Tennessee made the news this week with a legislative bill that would empower a “school resource officer, school security officer, or other law enforcement officer who is trained and certified for completing a behavior intervention training program may use a mechanical restraint on a student receiving special education services in an emergency situation,” HB0127 reads.

 

In this Tennessee bill mechanical restraint means handcuffs for kids receiving special education services. Proposed by state representative Greg Martin, a Republican from Hamilton County, the bill expands the authority to handcuff students from only school resource officers to include school security officers.

Martin said he was asked to submit the bill on behalf of the local superintendent. In Tennessee resource officers are assigned to a school by the local law enforcement agency while the schools hire their own security officers.

Forget the fact that anyone can restrain a child as young as a first grader with handcuffs in his state and consider Martin’s reasoning. Ostensibly, he suggested this is about protecting students from self-harm and/or protecting others.
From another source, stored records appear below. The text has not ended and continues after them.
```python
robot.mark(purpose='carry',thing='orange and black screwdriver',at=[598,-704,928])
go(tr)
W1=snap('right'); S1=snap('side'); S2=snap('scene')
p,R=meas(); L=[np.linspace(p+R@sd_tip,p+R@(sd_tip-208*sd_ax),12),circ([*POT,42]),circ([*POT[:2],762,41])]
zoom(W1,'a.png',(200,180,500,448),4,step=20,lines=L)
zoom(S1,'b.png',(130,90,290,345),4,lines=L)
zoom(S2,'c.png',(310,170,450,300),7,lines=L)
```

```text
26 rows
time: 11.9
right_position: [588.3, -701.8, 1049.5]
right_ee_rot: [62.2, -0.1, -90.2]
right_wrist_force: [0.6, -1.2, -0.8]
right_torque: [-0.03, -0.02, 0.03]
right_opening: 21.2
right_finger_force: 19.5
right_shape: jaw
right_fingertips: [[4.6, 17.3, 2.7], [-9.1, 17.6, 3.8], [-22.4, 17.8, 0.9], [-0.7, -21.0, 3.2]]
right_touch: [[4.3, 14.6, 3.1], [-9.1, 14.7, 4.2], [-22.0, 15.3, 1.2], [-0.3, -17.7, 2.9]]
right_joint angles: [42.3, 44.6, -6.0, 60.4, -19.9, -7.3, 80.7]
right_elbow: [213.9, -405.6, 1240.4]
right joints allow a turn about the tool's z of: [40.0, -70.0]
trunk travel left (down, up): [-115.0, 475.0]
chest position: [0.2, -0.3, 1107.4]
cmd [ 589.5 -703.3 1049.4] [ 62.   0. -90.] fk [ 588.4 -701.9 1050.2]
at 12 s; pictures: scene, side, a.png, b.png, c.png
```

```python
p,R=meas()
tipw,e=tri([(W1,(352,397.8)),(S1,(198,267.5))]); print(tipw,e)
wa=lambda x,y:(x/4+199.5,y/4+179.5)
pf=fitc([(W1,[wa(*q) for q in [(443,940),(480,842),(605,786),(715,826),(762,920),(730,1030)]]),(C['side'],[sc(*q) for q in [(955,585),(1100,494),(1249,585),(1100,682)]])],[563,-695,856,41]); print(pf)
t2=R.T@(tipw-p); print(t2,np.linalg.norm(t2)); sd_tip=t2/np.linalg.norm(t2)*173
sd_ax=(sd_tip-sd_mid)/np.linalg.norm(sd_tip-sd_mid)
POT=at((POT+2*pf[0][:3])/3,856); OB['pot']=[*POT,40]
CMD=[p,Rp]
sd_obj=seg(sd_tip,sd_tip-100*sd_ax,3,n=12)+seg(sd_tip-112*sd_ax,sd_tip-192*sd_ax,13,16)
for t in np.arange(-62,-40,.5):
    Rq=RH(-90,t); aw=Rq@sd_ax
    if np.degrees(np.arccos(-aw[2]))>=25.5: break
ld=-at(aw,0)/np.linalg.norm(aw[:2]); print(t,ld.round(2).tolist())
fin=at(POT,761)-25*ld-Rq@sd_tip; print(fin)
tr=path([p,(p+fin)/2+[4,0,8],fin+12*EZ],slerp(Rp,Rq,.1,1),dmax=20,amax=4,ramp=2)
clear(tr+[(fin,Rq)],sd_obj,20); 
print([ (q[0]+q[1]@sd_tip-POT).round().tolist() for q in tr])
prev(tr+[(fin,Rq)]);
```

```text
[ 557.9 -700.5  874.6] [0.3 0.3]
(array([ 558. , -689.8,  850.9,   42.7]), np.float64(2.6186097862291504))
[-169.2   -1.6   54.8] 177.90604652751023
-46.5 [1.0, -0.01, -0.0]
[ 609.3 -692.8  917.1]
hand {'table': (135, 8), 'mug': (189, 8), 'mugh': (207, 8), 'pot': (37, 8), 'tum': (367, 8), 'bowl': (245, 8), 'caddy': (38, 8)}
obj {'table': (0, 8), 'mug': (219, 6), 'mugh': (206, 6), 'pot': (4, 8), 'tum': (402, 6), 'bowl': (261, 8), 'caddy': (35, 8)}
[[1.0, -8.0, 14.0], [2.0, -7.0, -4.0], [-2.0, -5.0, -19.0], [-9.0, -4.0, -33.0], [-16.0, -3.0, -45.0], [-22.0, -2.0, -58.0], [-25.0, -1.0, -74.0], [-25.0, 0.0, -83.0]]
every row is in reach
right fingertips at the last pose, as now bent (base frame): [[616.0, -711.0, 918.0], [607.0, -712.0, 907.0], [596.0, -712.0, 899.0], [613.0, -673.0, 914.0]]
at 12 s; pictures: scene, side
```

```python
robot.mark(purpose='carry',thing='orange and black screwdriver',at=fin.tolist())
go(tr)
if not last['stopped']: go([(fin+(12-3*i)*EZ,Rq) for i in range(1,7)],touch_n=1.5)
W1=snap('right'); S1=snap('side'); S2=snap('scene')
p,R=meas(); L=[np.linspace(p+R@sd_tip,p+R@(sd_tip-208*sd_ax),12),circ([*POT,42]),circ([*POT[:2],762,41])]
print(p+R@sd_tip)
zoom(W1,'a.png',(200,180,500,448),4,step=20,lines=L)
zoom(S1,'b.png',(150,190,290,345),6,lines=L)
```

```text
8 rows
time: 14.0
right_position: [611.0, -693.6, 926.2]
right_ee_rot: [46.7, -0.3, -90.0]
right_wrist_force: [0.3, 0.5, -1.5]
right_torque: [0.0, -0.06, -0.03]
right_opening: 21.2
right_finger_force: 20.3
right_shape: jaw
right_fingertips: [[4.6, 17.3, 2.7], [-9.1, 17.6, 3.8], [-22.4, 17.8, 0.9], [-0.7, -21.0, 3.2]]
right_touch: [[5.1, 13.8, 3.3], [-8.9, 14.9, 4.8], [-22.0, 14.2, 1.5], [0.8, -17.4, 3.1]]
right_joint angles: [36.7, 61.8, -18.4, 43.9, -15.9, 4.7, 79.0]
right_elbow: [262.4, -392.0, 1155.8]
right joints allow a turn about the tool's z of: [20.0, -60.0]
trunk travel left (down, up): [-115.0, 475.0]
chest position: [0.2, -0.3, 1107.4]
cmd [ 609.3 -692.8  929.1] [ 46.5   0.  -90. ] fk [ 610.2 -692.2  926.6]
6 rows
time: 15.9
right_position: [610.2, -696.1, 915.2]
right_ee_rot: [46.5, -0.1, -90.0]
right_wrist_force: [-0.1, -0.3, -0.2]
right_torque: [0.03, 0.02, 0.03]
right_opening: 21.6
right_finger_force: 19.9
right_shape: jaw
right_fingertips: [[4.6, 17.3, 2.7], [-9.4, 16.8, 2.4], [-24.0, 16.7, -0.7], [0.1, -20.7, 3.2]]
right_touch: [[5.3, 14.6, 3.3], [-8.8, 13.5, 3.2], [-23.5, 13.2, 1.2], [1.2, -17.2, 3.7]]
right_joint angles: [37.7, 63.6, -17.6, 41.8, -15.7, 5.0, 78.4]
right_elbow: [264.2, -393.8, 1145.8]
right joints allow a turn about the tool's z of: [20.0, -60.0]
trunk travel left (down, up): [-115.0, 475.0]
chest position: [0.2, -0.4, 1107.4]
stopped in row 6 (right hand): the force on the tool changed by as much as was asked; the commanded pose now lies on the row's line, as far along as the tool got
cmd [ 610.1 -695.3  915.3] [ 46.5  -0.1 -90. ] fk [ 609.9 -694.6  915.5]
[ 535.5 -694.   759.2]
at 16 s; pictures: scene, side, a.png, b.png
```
“Cain slew Abel. Children can be violent,” Martin argued in the face of pushback from his fellow legislators.

Compare this horrifyingly callous, harmful and degrading treatment of kids with behavioral issues to Vermont’s policies and the thoughtful work currently underway in the Harwood Unified Union School District (HUUSD) where a task force and the board’s policy subcommittee have been focusing on addressing the use of prone and supine restraints and seclusion in district schools. There has been a moratorium on the use of prone and supine restraints in HUUSD schools since the beginning of this school year as the policy is under review.

According to Vermont Agency of Education’s Rule 4500, mechanical restraints are prohibited in Vermont schools and the use of physical restraint in general is only permitted: “When a student's behavior poses an imminent and substantial risk of physical injury to the student or others.”

Our local school district is taking these harmful and potentially dangerous tactics seriously, as should the rest of the country. No student deserves the trauma and risk of physical injury that mechanical restraints can cause.